Warp's Edge is a solo player game, and like most solo player only games it is fairly difficult, albeit not nearly as difficult as some (looking at you Friday...). The art, components, and cards are very good. As a solo board game it often finds the table more often than those larger, meatier games just because its ease of set-up and tear down, which is quick and simple. Each game takes about 30 - 45 minutes and it's not too difficult to get a few plays in an hour.
If we had to give it a theme, it's a bit like The Last Starfighter meets Edge of Tomorrow. The concept is you've been flung far behind enemy lines, and alone must defeat the mothership nestled among numerous defenders. There are 3 to 4 rounds, or 'warps' to defeat the mothership. Enemies can be evaded or defeated. Begin by drawing enemies, draw tokens from the bag, use actions with those tokens, resolve enemy attacks, then draw 5 more tokens.

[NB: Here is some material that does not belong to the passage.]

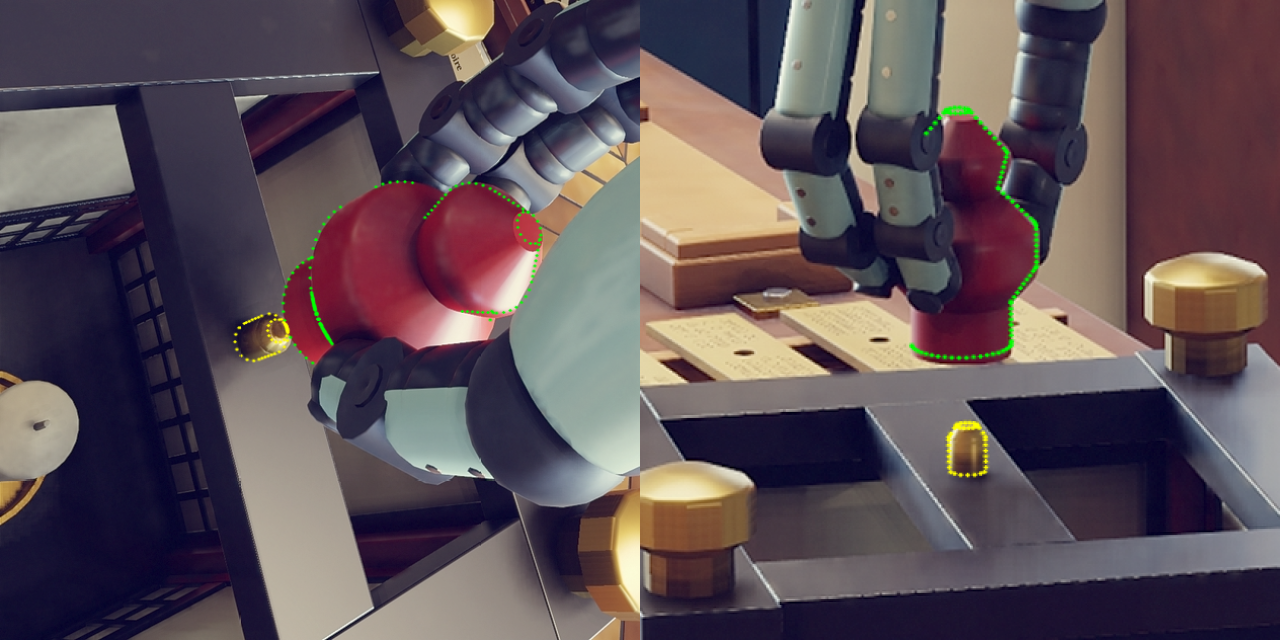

The round is over if you need to draw tokens and cannot. With each warp you level up by having more powerful skills and abilities to draw from the bag.

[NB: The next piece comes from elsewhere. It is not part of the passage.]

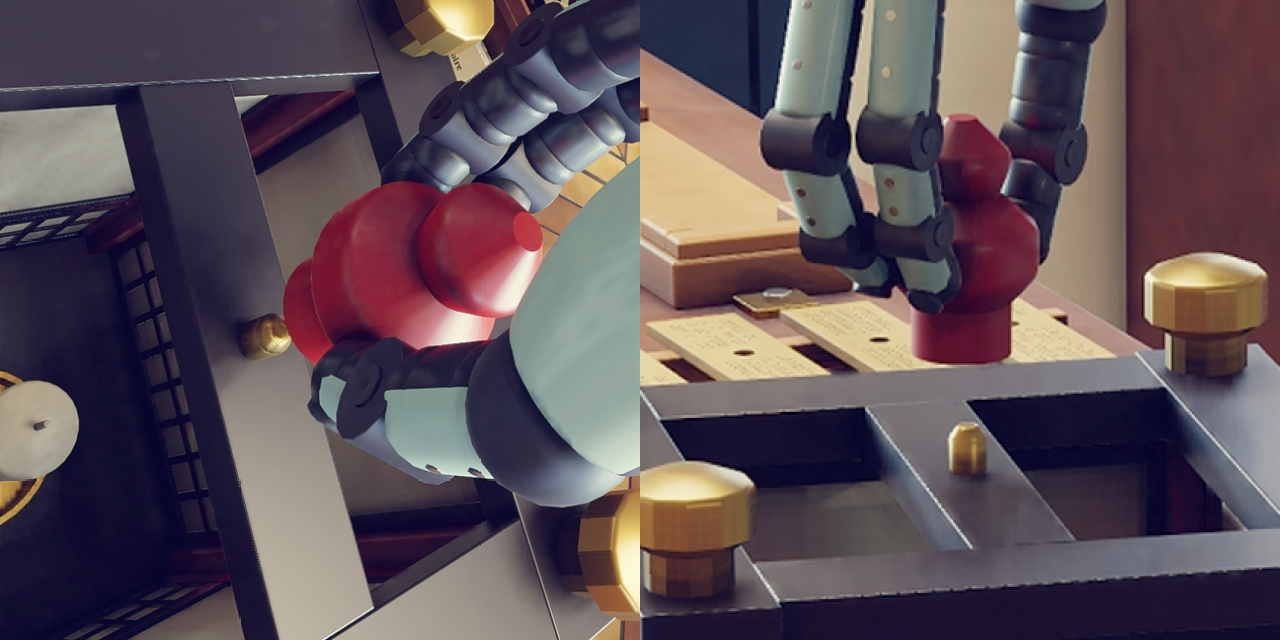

Due to the drawing factor there is some randomness, but there are enough mitigations that it doesn't detract from the experience.
Defeating the boss is a real challenge, and once you've defeated the mothership (and there are five bosses and four motherships, so plenty of unique challenges of increasing difficulty in the base game) you feel a real sense of accomplishment!
A couple of minor nit-picks are the rulebook and the iconography. While we didn't have an issue with the rulebook, some folks reported that they had to keep referring back. When we play a new game, we generally go through several playthroughs until the rules are familiar, than we really don't need the rulebook anymore. For iconography the symbols are straightforward for the most part, but in some areas of the game - like the power tokens, it uses art. Some folks do not want to learn another set of icons and in some cases using art can throw people off, and these players would rather have words. So, if you're of like mind you know which side of that you'd fall on.
All told, Warp's Edge is a highly enjoyable, quick, bag-building fun time! With just a touch of randomness and plenty of tactical decisions to be made, isn't it time you strapped in and prepared for lift off?